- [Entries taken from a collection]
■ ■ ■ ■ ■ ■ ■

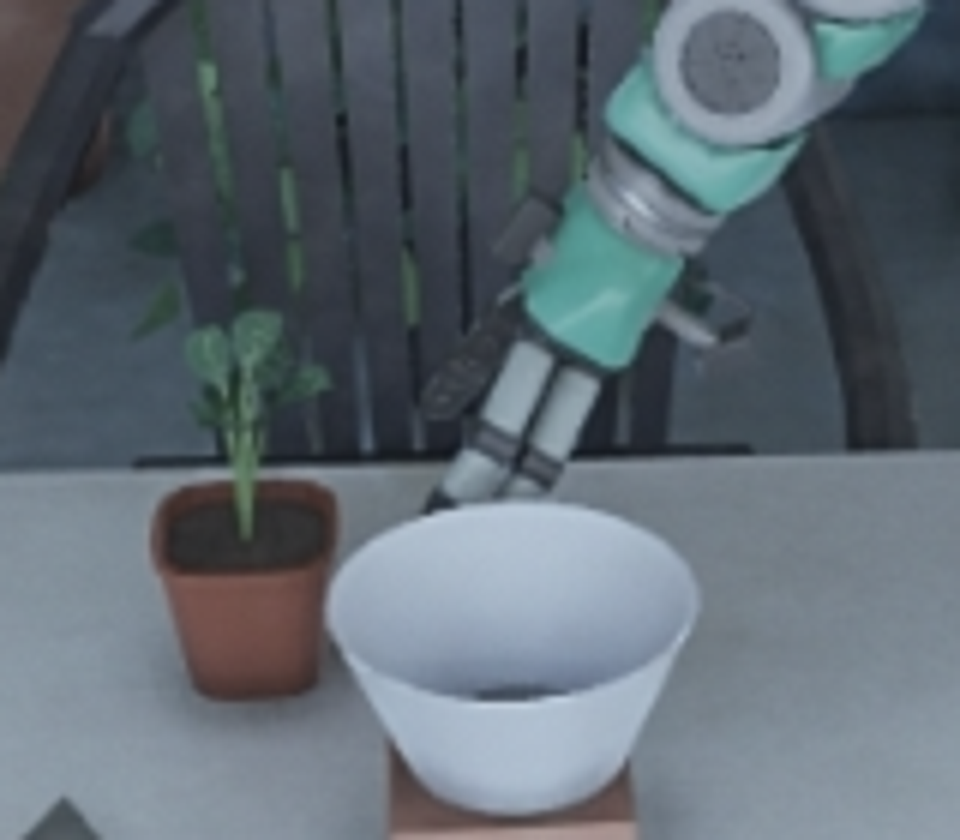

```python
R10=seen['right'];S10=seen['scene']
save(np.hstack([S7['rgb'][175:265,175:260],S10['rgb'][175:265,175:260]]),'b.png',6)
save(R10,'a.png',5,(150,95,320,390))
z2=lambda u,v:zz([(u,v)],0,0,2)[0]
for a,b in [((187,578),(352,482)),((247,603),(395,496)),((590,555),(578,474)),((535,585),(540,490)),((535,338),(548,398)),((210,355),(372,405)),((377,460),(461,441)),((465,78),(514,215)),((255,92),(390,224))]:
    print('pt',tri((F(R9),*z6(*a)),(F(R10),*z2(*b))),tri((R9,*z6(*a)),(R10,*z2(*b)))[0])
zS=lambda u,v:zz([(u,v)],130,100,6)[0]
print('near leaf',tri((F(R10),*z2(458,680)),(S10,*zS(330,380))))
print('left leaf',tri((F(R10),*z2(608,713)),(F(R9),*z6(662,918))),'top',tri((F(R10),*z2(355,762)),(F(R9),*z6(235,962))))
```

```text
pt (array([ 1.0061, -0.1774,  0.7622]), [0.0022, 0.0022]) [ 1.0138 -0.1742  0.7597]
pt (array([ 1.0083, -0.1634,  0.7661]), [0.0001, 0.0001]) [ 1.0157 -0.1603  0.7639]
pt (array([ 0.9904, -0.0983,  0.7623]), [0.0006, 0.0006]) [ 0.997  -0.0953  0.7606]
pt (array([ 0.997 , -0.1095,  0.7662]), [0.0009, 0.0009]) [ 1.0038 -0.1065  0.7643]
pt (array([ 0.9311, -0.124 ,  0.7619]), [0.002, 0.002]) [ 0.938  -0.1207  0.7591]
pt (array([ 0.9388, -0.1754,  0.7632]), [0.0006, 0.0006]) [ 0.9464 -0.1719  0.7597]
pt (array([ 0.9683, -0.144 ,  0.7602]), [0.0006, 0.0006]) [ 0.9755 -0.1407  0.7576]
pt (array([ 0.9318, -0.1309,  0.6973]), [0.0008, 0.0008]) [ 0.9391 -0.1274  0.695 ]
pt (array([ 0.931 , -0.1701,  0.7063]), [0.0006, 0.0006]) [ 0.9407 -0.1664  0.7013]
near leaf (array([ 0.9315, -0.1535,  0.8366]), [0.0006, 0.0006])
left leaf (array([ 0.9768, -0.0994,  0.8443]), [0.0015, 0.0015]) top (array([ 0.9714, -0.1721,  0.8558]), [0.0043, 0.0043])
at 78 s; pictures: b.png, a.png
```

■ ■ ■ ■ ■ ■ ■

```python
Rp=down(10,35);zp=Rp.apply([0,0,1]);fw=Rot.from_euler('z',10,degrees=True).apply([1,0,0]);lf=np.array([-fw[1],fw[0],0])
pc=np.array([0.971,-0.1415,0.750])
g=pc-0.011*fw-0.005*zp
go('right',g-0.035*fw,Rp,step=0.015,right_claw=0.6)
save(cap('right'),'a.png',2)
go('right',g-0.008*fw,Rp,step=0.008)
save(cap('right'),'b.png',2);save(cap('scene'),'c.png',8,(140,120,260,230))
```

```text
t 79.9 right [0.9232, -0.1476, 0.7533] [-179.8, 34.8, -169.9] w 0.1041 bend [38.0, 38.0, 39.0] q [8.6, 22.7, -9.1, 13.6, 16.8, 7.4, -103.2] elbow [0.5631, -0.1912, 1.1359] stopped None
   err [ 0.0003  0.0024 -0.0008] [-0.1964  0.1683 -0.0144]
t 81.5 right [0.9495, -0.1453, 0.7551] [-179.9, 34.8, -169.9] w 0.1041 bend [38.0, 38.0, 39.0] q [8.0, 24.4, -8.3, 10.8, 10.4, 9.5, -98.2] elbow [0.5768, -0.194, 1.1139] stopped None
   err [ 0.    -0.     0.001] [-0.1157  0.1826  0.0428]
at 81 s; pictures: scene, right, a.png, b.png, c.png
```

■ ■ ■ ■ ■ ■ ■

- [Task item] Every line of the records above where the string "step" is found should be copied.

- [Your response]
go('right',g-0.035*fw,Rp,step=0.015,right_claw=0.6)
go('right',g-0.008*fw,Rp,step=0.008)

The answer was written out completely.